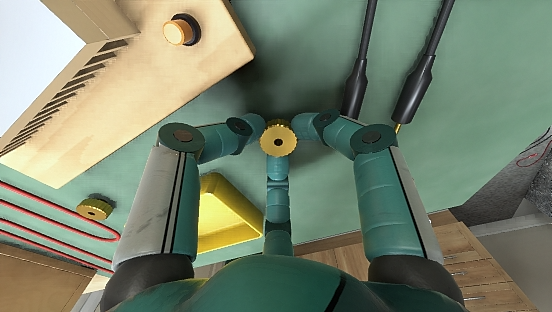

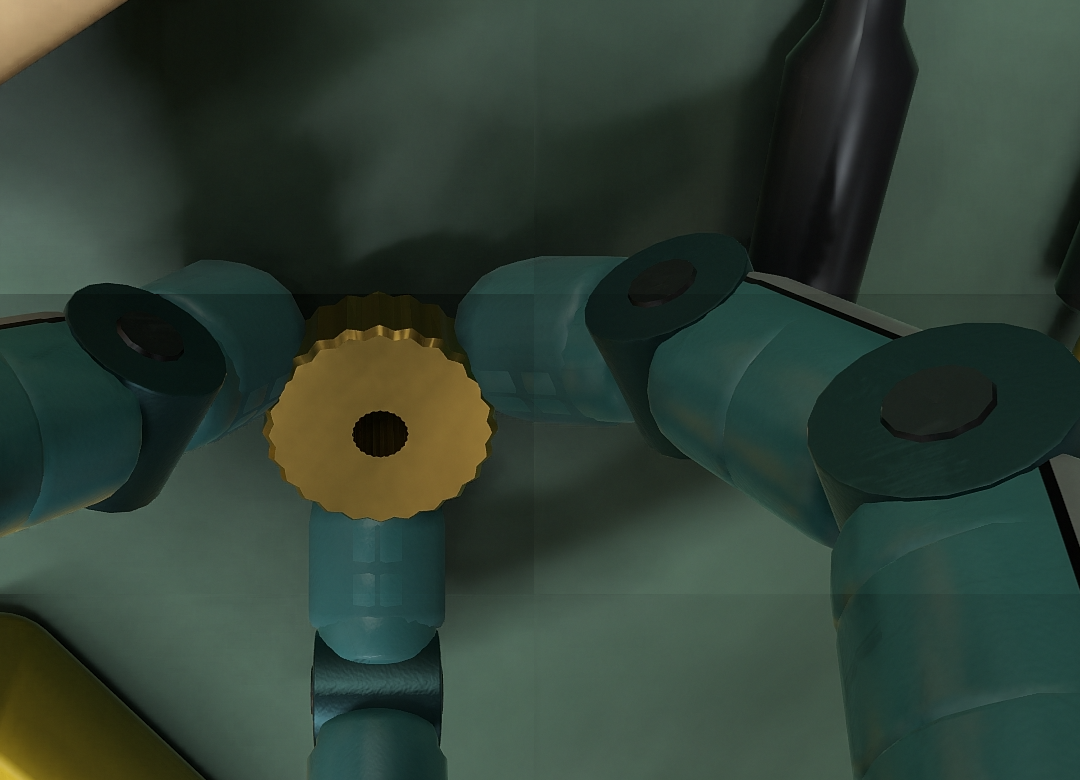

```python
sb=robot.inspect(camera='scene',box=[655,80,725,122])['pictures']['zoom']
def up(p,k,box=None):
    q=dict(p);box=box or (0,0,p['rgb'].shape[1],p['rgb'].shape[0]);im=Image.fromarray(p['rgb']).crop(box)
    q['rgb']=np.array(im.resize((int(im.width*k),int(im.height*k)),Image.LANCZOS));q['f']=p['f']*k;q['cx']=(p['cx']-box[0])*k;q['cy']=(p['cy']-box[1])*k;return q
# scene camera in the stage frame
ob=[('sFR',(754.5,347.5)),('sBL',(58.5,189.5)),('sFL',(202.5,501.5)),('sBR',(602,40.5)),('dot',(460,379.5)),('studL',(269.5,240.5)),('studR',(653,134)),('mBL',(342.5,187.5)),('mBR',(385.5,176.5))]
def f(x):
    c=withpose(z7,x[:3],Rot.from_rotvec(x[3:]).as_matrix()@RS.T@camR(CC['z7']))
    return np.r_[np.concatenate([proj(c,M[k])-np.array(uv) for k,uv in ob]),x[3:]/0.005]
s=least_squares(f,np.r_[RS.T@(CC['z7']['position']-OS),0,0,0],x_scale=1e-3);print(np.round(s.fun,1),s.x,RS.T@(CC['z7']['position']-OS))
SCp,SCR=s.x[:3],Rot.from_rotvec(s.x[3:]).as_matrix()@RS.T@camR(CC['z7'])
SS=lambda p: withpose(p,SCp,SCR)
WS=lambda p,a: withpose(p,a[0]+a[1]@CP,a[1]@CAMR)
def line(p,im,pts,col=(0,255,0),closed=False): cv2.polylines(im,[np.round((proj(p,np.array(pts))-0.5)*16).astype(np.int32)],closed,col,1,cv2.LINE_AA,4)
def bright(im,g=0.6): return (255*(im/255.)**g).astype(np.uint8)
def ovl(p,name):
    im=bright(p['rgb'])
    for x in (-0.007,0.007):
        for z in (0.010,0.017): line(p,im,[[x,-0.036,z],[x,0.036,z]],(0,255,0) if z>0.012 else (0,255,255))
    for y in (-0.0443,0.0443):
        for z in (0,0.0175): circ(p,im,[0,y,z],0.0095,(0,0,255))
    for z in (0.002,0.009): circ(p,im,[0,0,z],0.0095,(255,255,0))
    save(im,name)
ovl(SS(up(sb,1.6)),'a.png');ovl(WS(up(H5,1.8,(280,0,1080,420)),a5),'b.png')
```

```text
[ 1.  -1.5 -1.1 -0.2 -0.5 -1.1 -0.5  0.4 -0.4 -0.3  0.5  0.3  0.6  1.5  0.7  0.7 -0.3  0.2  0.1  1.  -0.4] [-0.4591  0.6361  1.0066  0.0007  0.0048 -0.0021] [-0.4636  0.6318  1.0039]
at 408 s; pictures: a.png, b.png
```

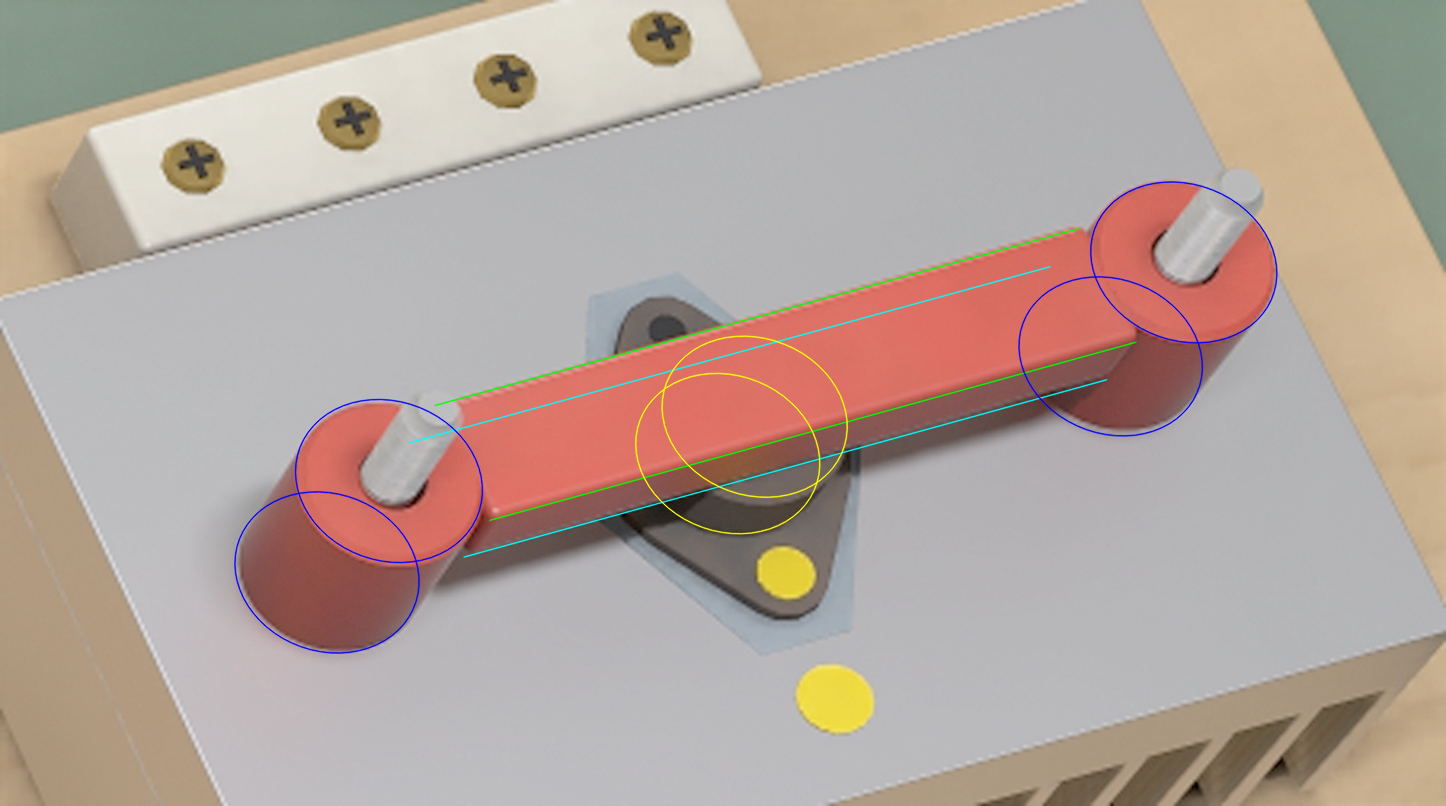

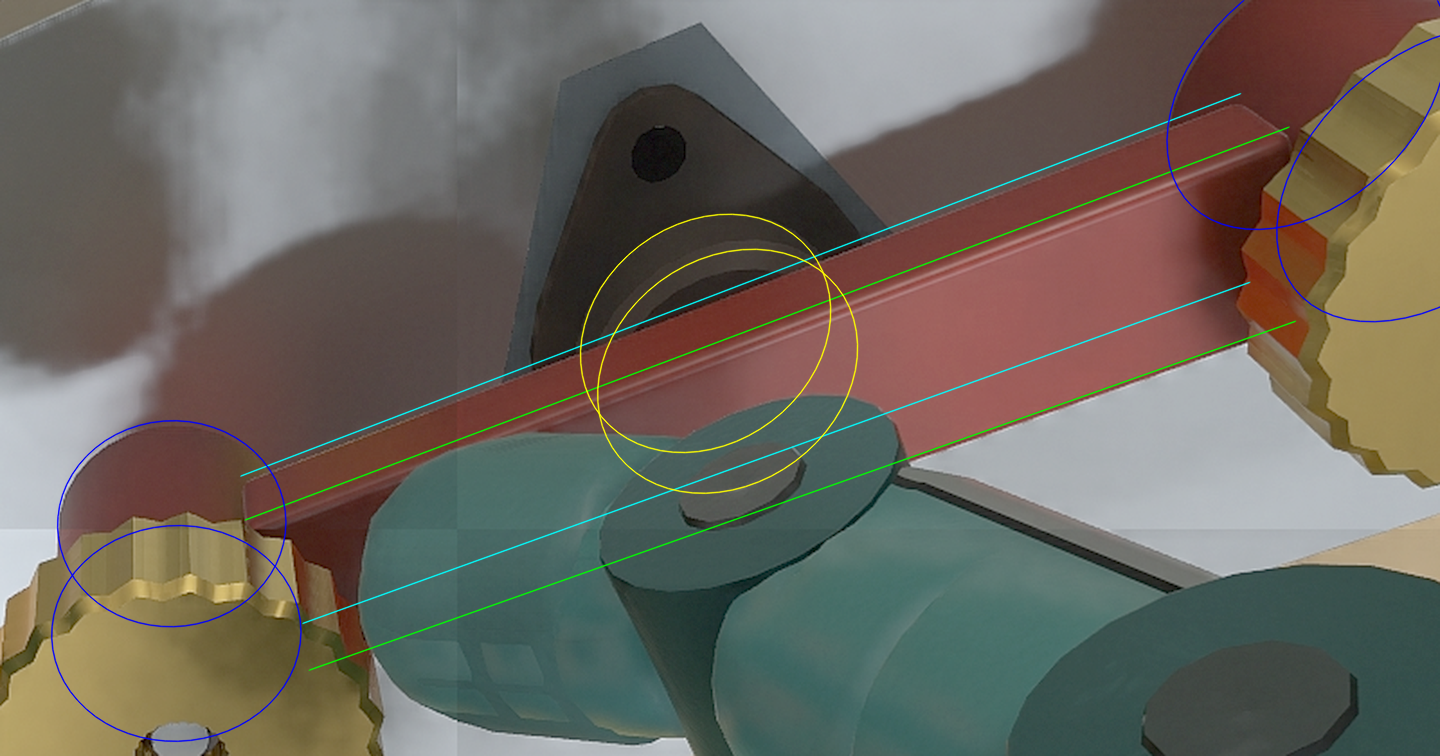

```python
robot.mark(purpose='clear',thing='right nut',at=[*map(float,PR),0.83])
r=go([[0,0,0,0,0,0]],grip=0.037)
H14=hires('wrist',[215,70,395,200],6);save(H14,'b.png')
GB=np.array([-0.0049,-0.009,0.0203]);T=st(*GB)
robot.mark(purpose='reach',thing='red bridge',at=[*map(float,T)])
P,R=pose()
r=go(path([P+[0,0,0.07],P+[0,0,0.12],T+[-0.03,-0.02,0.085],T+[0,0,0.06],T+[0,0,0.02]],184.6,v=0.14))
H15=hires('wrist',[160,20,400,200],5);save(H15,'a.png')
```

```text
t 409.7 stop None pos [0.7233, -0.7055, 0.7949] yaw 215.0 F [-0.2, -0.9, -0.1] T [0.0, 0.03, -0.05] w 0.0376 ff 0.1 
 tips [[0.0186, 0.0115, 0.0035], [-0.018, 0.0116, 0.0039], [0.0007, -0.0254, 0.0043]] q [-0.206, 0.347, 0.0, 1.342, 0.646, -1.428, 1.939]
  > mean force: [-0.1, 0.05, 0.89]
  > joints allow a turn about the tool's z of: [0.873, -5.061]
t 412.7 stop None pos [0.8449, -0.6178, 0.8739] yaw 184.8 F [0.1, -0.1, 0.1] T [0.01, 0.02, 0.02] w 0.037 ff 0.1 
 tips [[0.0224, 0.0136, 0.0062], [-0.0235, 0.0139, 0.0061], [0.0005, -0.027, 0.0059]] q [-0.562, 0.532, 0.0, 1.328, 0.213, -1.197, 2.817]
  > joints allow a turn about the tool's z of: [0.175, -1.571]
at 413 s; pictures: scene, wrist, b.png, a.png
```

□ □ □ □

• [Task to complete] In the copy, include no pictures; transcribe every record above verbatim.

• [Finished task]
```python
sb=robot.inspect(camera='scene',box=[655,80,725,122])['pictures']['zoom']
def up(p,k,box=None):
    q=dict(p);box=box or (0,0,p['rgb'].shape[1],p['rgb'].shape[0]);im=Image.fromarray(p['rgb']).crop(box)
    q['rgb']=np.array(im.resize((int(im.width*k),int(im.height*k)),Image.LANCZOS));q['f']=p['f']*k;q['cx']=(p['cx']-box[0])*k;q['cy']=(p['cy']-box[1])*k;return q
# scene camera in the stage frame
ob=[('sFR',(754.5,347.5)),('sBL',(58.5,189.5)),('sFL',(202.5,501.5)),('sBR',(602,40.5)),('dot',(460,379.5)),('studL',(269.5,240.5)),('studR',(653,134)),('mBL',(342.5,187.5)),('mBR',(385.5,176.5))]
def f(x):
    c=withpose(z7,x[:3],Rot.from_rotvec(x[3:]).as_matrix()@RS.T@camR(CC['z7']))
    return np.r_[np.concatenate([proj(c,M[k])-np.array(uv) for k,uv in ob]),x[3:]/0.005]
s=least_squares(f,np.r_[RS.T@(CC['z7']['position']-OS),0,0,0],x_scale=1e-3);print(np.round(s.fun,1),s.x,RS.T@(CC['z7']['position']-OS))
SCp,SCR=s.x[:3],Rot.from_rotvec(s.x[3:]).as_matrix()@RS.T@camR(CC['z7'])
SS=lambda p: withpose(p,SCp,SCR)
WS=lambda p,a: withpose(p,a[0]+a[1]@CP,a[1]@CAMR)
def line(p,im,pts,col=(0,255,0),closed=False): cv2.polylines(im,[np.round((proj(p,np.array(pts))-0.5)*16).astype(np.int32)],closed,col,1,cv2.LINE_AA,4)
def bright(im,g=0.6): return (255*(im/255.)**g).astype(np.uint8)
def ovl(p,name):
    im=bright(p['rgb'])
    for x in (-0.007,0.007):
        for z in (0.010,0.017): line(p,im,[[x,-0.036,z],[x,0.036,z]],(0,255,0) if z>0.012 else (0,255,255))
    for y in (-0.0443,0.0443):
        for z in (0,0.0175): circ(p,im,[0,y,z],0.0095,(0,0,255))
    for z in (0.002,0.009): circ(p,im,[0,0,z],0.0095,(255,255,0))
    save(im,name)
ovl(SS(up(sb,1.6)),'a.png');ovl(WS(up(H5,1.8,(280,0,1080,420)),a5),'b.png')
```

```text
[ 1.  -1.5 -1.1 -0.2 -0.5 -1.1 -0.5  0.4 -0.4 -0.3  0.5  0.3  0.6  1.5  0.7  0.7 -0.3  0.2  0.1  1.  -0.4] [-0.4591  0.6361  1.0066  0.0007  0.0048 -0.0021] [-0.4636  0.6318  1.0039]
at 408 s; pictures: a.png, b.png
```



```python
robot.mark(purpose='clear',thing='right nut',at=[*map(float,PR),0.83])
r=go([[0,0,0,0,0,0]],grip=0.037)
H14=hires('wrist',[215,70,395,200],6);save(H14,'b.png')
GB=np.array([-0.0049,-0.009,0.0203]);T=st(*GB)
robot.mark(purpose='reach',thing='red bridge',at=[*map(float,T)])
P,R=pose()
r=go(path([P+[0,0,0.07],P+[0,0,0.12],T+[-0.03,-0.02,0.085],T+[0,0,0.06],T+[0,0,0.02]],184.6,v=0.14))
H15=hires('wrist',[160,20,400,200],5);save(H15,'a.png')
```

```text
t 409.7 stop None pos [0.7233, -0.7055, 0.7949] yaw 215.0 F [-0.2, -0.9, -0.1] T [0.0, 0.03, -0.05] w 0.0376 ff 0.1 
 tips [[0.0186, 0.0115, 0.0035], [-0.018, 0.0116, 0.0039], [0.0007, -0.0254, 0.0043]] q [-0.206, 0.347, 0.0, 1.342, 0.646, -1.428, 1.939]
  > mean force: [-0.1, 0.05, 0.89]
  > joints allow a turn about the tool's z of: [0.873, -5.061]
t 412.7 stop None pos [0.8449, -0.6178, 0.8739] yaw 184.8 F [0.1, -0.1, 0.1] T [0.01, 0.02, 0.02] w 0.037 ff 0.1 
 tips [[0.0224, 0.0136, 0.0062], [-0.0235, 0.0139, 0.0061], [0.0005, -0.027, 0.0059]] q [-0.562, 0.532, 0.0, 1.328, 0.213, -1.197, 2.817]
  > joints allow a turn about the tool's z of: [0.175, -1.571]
at 413 s; pictures: scene, wrist, b.png, a.png
```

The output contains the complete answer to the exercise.